Their popularity had pretty much run its course by the 1930s. It would take three decades and the urban folk revival to resurrect the sound, which I suspect nearly everybody reading these words first heard from the Boston-based Jim Kweskin Jug Band, a marvelous ensemble whose 1960s records have not dated.

In the decades between decline and rediscovery, however, jug bands maintained a kind of shadowy existence in early comedic hillbilly acts (all white) who, whatever their racial attitudes may have been, were attuned to black vernacular music. Sometimes jug-bandish tunes were performed with an actual jug in the mix, and sometimes the musicians wore blackface.
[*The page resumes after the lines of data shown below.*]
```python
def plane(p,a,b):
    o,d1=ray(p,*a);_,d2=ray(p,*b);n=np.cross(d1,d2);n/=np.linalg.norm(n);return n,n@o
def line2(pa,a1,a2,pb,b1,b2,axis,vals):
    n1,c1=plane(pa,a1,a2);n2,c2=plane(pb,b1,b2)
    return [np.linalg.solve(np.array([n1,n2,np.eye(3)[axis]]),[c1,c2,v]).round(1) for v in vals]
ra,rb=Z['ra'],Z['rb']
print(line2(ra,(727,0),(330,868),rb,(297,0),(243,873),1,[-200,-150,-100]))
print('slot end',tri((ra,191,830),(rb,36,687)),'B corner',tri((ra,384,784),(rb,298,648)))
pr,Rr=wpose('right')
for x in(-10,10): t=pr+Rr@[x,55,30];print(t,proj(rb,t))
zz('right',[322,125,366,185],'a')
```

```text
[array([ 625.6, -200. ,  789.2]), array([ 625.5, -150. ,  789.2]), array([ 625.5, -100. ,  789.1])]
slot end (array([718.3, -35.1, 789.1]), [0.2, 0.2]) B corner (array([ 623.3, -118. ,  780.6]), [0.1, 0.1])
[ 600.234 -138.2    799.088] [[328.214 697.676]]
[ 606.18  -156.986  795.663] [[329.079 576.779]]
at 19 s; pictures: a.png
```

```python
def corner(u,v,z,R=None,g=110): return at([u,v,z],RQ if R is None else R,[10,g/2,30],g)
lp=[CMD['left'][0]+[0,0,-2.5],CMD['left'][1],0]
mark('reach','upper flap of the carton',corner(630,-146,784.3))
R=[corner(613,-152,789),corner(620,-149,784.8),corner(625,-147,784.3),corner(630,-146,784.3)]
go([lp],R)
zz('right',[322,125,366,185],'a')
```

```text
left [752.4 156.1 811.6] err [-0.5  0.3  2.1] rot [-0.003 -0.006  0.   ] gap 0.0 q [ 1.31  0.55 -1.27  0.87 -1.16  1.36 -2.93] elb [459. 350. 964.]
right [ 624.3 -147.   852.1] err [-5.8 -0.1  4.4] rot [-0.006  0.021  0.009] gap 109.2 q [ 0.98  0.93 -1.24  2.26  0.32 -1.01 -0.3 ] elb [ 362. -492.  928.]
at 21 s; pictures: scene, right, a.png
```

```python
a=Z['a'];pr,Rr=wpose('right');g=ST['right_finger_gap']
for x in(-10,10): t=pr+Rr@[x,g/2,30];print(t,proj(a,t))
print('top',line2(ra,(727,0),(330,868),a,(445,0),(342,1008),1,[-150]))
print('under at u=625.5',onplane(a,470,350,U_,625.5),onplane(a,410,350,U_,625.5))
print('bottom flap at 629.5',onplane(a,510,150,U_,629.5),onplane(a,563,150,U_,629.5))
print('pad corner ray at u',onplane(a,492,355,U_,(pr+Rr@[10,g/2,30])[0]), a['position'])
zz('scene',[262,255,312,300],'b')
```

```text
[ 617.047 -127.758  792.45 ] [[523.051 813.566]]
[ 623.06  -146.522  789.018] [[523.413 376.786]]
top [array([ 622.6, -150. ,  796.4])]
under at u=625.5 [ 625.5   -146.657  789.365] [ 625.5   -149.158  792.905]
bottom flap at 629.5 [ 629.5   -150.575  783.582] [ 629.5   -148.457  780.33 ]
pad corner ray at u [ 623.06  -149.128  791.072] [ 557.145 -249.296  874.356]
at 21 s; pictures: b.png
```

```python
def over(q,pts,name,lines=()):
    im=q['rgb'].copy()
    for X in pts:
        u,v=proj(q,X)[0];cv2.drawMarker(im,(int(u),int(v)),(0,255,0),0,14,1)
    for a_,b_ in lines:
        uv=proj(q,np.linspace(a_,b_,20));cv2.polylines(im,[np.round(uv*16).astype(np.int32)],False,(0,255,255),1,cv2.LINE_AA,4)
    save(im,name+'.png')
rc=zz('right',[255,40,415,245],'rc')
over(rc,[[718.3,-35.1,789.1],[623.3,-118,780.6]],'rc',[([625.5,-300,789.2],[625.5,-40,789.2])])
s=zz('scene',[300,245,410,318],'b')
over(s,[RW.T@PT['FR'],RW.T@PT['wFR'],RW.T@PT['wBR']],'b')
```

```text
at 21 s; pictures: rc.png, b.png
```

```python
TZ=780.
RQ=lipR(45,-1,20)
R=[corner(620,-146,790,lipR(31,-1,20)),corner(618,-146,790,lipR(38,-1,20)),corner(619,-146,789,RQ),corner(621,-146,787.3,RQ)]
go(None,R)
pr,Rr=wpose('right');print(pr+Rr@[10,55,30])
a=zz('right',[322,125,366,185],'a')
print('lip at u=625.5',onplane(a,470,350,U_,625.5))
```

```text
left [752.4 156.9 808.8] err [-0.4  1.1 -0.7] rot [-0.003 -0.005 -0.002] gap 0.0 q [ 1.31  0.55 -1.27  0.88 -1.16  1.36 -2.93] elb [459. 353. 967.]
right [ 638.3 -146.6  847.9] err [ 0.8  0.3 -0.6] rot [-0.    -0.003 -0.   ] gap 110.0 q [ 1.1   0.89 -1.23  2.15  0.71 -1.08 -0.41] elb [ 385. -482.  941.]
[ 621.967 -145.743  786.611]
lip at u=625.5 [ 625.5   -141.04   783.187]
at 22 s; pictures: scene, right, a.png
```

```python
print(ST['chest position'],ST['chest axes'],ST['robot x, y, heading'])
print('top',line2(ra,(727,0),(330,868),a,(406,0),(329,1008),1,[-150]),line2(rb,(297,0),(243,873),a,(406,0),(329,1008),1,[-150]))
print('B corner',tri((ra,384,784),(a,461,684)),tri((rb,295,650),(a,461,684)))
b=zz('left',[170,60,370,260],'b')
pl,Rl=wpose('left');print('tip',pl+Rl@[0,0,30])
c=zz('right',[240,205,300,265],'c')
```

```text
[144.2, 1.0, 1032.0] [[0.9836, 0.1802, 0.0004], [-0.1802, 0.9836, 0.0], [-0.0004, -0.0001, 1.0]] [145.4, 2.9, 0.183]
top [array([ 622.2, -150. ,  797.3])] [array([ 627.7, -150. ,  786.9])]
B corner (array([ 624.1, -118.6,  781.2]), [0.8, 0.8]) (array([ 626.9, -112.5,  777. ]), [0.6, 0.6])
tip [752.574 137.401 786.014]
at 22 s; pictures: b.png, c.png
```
Beyond that, in his 1950s Memphis days no less than Johnny Cash was personally acquainted with Gus Cannon, who'd headed the popular and influential Jug Stompers.

Its name withstanding, the Tennessee Mafia Jug Band is not a jug band in the traditional style, but the moniker is not entirely misleading. TMJG is rooted in the Grand Ole Opry of another era when the music was rural, home-made and raucous, and the pickers looked as if they'd just wandered in from doing chores.

Fans of RFD-TV's Marty Stuart Show, on which the TMJB appears at least once a season, will know what to expect, which is good times conveyed by cheerfully downhome voices and instruments. A banjo-playing comedian in the Uncle Dave Macon mold, member Leroy Troy is part of Stuart's regular cast, thus most likely to be familiar to the casual listener. On Lester's Loafin Lounge (named after deceased original member Lonesome Lester Armistead's restaurant, bar and music venue outside Goodlettsville) the band offers up hillbilly songs and tunes in amiably loose fashion, captured in an open-air -- in other words, no control room -- studio which puts forth a vibe organic enough to feel as if it's planted in your living room.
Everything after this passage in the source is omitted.